THE TRANSITION FROM INDOOR TO OUTDOOR CLIMBING

27/02/17

THE TRANSITION FROM INDOOR TO OUTDOOR CLIMBING

Image Source: MCC/Sam Simpson

Your first climbs outdoors can feel very different to an indoor wall. A good stepping stone is to go “sport climbing” on bolted routes. The rope work and gear used being the same. Gaining experience on these routes will help you move towards “traditional” rock climbs.

For someone new to an outdoor climbing environment putting the odds in your favour will help. Go when the weather is good, climb with more experienced climbers or as part of a climbing club. You should also pick user friendly venues with single pitch easy access for those first outdoor climbs.

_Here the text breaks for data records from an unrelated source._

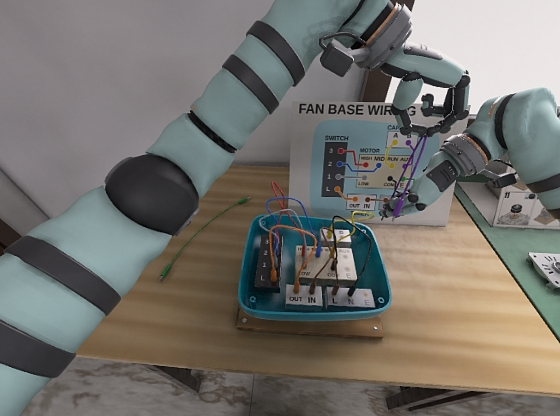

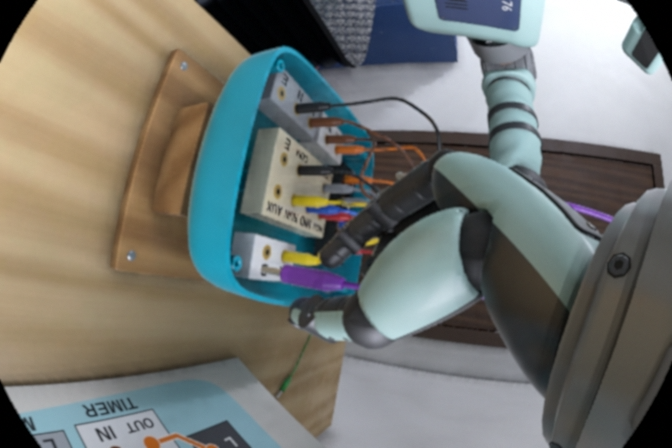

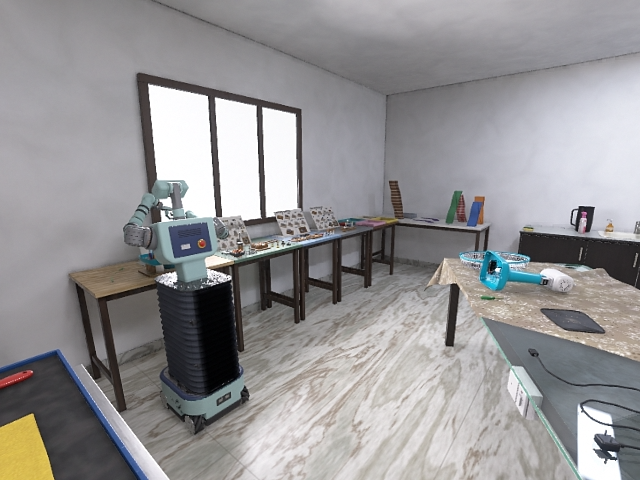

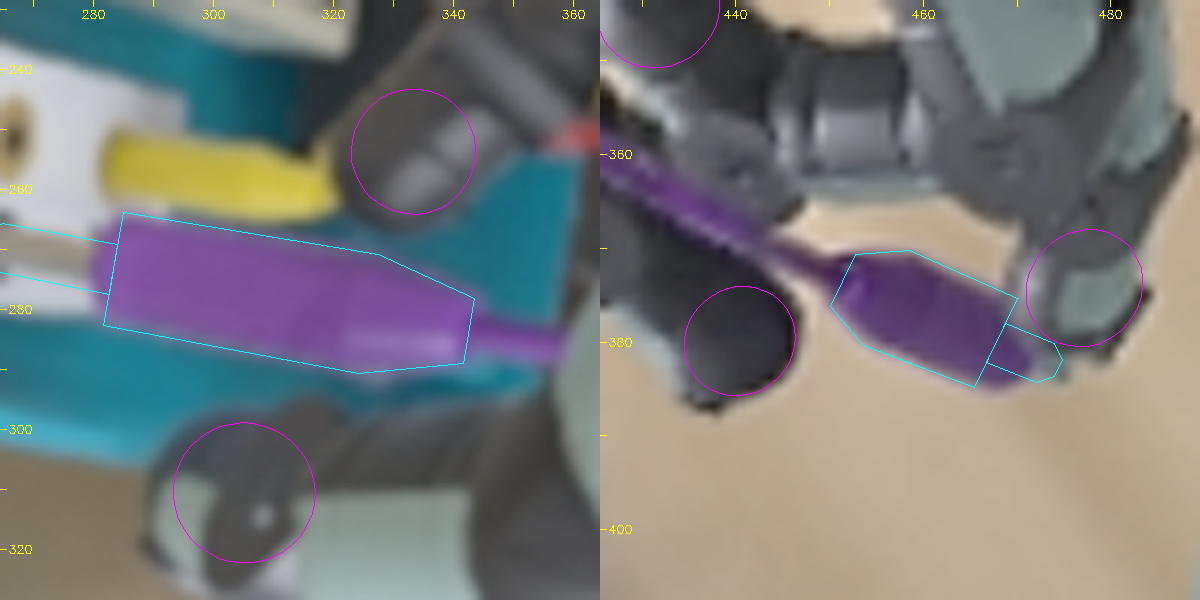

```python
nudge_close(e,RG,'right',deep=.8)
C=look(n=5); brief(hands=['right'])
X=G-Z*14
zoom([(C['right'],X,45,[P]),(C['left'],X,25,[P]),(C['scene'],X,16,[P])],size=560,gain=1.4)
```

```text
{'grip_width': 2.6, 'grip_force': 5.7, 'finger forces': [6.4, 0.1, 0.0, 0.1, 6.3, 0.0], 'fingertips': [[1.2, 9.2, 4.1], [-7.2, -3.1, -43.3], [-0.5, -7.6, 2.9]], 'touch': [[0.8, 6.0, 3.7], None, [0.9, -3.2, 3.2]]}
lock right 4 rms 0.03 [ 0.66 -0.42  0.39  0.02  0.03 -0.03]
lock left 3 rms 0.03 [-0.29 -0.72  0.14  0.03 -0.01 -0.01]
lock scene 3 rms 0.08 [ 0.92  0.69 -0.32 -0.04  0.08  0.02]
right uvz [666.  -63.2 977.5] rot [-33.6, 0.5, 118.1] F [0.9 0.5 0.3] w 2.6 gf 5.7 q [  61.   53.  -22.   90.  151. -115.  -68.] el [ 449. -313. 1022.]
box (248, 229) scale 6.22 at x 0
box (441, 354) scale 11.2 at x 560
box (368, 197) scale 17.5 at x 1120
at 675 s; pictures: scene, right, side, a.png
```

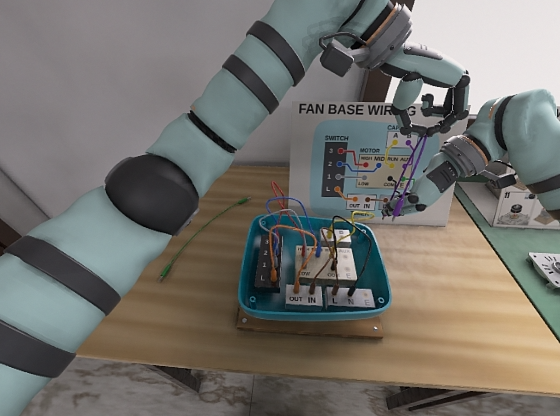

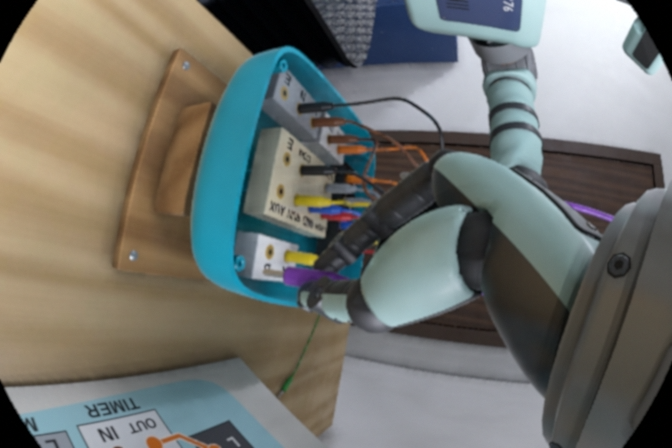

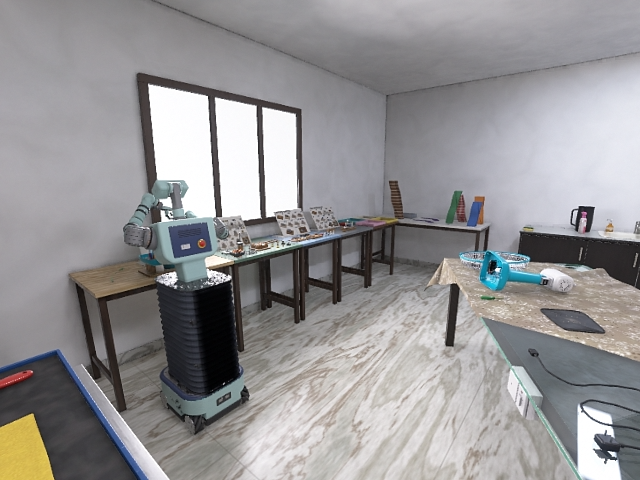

The best venues for that first outdoor climb will also depend on the grade you climb indoors and your ability and knowledge on using natural placed protection on “traditional” routes. The best information is often in the climbing guide books, helping to determine the grade of the routes and ease of protection use.

Climbing a rock face

Image Source: John Newbiggin

Make sure you’re fully informed on access rights before you start the climb too. Some climbing sites in the UK can have restrictions, such as private land ownership or during nesting bird periods. The best source of information here are our national bodies, The British Mountaineering Council and Mountaineering Council of Scotland, which both have good information on where and when we can climb.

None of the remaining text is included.